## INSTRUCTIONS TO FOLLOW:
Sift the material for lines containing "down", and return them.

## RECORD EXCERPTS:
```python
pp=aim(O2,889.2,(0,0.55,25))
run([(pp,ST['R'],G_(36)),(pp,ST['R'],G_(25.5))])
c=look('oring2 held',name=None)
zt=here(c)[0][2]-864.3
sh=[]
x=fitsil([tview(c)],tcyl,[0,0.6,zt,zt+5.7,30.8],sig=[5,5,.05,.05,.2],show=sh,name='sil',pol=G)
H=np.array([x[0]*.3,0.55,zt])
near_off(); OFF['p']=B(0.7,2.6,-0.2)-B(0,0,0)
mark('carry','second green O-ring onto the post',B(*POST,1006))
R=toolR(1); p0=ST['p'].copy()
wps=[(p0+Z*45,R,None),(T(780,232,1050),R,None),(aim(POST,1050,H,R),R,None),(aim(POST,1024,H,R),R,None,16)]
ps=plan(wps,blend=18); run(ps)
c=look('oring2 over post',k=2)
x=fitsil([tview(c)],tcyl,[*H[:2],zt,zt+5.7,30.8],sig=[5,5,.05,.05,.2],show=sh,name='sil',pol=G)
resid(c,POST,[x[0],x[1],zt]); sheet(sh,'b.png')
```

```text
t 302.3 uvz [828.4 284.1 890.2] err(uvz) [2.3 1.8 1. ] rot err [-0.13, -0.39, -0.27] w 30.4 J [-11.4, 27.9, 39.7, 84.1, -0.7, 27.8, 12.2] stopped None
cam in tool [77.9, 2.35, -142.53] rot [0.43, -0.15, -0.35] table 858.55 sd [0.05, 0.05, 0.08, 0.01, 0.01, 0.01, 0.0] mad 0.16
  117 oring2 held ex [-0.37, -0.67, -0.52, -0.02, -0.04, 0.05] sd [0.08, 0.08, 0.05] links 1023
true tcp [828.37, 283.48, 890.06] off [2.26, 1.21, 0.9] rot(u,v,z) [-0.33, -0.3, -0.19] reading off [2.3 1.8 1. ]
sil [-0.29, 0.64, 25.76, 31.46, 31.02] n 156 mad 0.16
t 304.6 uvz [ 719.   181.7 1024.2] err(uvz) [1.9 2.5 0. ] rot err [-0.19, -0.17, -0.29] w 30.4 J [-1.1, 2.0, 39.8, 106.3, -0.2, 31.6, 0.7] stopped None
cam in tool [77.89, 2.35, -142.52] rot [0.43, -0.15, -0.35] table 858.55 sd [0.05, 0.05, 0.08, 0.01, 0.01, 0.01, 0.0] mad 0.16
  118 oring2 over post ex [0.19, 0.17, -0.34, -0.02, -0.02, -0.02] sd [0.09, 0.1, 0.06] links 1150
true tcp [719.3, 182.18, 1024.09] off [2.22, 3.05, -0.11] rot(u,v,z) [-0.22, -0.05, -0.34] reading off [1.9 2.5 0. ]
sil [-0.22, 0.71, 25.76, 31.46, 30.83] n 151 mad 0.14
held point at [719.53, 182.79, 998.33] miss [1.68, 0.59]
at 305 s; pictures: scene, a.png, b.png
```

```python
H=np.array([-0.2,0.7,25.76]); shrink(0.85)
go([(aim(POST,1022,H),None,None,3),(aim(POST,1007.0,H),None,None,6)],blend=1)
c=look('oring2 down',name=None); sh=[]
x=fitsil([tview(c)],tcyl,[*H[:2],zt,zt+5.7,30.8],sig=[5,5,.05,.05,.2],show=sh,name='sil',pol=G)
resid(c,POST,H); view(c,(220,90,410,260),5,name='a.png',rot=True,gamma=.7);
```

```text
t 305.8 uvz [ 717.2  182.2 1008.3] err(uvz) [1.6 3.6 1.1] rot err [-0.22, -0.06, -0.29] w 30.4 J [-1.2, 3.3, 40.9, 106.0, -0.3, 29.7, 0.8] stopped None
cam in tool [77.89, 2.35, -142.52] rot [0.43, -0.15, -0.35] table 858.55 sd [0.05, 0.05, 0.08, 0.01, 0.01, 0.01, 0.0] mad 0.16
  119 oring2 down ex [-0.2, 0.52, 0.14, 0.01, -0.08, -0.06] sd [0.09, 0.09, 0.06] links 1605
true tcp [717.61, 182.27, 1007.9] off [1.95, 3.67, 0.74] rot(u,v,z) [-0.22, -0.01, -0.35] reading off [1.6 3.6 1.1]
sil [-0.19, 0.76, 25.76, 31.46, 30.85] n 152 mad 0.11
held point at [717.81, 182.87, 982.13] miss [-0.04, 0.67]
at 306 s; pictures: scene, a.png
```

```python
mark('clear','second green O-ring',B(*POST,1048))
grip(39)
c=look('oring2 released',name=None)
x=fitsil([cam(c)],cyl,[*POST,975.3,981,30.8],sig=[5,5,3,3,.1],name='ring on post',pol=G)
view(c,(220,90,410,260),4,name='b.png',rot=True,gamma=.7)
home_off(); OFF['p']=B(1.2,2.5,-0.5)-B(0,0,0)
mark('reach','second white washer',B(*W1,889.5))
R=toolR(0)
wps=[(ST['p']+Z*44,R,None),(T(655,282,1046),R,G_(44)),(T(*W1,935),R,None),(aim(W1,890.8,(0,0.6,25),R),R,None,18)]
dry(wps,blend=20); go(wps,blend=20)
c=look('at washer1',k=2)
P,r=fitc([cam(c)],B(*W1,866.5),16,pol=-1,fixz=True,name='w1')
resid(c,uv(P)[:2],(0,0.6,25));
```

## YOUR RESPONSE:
c=look('oring2 down',name=None); sh=[]
  119 oring2 down ex [-0.2, 0.52, 0.14, 0.01, -0.08, -0.06] sd [0.09, 0.09, 0.06] links 1605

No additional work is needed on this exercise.